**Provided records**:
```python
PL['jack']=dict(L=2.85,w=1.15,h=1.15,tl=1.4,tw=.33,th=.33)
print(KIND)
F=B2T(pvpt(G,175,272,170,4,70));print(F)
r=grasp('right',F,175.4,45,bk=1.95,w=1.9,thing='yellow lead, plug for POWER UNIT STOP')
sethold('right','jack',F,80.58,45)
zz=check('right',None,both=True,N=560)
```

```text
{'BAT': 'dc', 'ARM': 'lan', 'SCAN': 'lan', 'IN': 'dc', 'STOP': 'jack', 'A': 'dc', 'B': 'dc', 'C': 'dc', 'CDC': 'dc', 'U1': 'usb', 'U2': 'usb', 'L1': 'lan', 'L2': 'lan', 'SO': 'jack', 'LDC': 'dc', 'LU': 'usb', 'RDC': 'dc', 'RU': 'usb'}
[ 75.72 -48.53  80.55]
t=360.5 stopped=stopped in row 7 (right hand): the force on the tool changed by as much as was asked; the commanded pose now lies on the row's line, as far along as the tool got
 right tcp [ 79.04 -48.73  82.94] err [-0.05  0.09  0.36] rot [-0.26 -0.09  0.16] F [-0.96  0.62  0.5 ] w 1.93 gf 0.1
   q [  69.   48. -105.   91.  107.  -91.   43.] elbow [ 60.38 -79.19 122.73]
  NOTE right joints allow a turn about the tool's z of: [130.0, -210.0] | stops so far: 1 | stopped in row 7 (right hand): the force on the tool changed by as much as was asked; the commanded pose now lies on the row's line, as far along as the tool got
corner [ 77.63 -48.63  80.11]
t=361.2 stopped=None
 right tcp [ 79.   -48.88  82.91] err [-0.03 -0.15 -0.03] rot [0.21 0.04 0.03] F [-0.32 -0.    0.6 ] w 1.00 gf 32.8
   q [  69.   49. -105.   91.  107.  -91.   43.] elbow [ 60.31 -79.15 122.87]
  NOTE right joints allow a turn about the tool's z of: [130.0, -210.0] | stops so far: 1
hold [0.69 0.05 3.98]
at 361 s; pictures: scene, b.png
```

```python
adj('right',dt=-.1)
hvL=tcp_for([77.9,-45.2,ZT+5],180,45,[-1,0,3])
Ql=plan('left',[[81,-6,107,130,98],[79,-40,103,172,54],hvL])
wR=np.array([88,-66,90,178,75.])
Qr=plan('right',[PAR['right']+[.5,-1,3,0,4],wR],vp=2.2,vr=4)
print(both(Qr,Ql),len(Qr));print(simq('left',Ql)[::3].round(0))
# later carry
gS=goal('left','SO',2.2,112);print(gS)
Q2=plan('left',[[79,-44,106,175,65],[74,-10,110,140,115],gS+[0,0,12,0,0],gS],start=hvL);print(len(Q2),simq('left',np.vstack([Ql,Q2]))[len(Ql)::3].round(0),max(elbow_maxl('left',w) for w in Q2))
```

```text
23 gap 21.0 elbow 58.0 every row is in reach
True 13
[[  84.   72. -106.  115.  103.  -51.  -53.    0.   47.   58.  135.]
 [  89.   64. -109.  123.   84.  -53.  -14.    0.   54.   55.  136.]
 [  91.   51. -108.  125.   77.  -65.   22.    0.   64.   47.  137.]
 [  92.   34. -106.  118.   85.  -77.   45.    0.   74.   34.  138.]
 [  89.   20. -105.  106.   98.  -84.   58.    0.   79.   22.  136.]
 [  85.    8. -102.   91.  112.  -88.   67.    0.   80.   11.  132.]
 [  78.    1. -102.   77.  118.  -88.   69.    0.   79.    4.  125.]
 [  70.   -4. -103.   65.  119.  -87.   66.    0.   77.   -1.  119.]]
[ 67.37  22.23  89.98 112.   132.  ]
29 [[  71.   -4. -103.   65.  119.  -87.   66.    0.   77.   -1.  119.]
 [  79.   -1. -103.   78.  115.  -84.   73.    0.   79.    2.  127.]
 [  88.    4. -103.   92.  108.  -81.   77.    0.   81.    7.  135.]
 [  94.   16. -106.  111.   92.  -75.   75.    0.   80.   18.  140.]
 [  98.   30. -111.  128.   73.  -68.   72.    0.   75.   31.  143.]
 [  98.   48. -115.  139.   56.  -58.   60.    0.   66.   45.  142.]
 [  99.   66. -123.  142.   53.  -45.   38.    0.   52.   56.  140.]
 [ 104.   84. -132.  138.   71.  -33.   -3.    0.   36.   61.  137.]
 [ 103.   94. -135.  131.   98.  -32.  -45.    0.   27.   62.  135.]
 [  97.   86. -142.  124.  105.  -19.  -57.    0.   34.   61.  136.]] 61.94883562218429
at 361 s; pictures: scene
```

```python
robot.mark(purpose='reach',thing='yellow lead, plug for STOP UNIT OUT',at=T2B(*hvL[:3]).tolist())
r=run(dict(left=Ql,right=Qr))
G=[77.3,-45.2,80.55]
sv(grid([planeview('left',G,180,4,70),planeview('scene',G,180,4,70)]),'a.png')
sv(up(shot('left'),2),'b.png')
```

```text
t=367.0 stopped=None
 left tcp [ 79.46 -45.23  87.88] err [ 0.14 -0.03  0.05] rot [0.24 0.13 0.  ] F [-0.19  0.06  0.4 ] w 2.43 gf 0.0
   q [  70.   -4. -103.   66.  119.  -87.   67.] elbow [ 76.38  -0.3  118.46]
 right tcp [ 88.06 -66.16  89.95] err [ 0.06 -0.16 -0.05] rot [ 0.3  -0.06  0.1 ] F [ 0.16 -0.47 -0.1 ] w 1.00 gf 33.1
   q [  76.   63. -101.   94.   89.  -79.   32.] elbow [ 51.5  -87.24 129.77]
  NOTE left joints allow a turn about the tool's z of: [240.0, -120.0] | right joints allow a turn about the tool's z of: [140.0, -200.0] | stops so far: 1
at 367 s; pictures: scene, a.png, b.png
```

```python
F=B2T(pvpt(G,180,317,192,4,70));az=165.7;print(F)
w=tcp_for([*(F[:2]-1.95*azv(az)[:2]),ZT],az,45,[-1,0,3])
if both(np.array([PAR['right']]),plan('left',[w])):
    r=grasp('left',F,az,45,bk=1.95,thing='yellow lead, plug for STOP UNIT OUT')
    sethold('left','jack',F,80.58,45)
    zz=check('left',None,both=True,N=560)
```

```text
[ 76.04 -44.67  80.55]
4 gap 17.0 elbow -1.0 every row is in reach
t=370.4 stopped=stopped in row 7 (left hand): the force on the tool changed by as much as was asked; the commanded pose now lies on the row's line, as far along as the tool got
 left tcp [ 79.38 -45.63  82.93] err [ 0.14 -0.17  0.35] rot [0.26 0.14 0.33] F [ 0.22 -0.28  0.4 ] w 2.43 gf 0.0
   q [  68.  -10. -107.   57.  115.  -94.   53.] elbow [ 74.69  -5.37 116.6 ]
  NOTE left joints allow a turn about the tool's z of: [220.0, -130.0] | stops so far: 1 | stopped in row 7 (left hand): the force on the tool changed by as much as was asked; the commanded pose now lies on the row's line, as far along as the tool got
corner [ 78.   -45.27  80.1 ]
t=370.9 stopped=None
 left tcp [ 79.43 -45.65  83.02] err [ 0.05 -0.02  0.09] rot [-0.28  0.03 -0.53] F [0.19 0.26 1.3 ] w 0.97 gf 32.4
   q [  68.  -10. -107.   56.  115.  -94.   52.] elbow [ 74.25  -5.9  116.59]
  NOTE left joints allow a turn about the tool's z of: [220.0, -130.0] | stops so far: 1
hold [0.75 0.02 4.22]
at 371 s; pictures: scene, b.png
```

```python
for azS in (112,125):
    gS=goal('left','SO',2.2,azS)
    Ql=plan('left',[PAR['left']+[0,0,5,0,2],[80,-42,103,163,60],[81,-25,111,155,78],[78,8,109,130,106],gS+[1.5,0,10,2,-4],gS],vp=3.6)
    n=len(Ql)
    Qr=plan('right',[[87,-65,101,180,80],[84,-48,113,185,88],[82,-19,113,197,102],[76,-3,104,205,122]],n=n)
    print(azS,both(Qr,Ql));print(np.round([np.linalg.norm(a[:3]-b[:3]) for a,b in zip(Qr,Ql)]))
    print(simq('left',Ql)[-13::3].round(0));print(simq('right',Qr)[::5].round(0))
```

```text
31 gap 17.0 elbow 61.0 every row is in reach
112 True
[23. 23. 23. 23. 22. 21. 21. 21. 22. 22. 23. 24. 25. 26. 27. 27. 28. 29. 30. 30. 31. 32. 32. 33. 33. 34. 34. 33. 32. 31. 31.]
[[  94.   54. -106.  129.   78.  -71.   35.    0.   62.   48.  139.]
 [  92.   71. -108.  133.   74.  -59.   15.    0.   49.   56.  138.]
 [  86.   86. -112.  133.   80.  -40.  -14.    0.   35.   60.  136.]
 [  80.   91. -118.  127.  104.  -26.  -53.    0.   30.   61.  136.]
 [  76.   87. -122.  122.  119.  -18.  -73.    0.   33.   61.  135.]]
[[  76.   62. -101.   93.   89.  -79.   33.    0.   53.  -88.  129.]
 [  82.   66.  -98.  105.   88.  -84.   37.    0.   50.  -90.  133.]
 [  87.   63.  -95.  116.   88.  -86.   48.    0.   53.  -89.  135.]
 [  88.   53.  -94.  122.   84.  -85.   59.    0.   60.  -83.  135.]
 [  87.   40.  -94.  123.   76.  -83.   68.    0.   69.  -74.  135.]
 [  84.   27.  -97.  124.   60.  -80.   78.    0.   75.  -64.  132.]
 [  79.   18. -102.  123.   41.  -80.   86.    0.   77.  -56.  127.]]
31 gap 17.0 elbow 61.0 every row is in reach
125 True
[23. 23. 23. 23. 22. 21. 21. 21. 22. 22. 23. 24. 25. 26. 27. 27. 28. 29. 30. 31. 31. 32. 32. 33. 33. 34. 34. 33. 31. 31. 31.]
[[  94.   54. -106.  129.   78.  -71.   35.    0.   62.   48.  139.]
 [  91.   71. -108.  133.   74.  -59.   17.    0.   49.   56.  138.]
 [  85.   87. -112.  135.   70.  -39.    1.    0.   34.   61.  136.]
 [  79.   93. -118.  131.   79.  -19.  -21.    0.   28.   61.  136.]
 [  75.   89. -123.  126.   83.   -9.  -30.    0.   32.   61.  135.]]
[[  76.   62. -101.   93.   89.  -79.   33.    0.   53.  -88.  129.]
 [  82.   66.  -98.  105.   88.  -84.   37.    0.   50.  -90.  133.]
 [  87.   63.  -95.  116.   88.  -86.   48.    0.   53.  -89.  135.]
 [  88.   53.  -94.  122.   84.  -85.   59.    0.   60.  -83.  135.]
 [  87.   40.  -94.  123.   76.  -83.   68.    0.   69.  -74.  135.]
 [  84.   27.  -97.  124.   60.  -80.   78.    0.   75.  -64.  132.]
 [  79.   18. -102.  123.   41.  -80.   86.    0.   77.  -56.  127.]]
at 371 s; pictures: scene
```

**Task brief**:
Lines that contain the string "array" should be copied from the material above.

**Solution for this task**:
wR=np.array([88,-66,90,178,75.])
if both(np.array([PAR['right']]),plan('left',[w])):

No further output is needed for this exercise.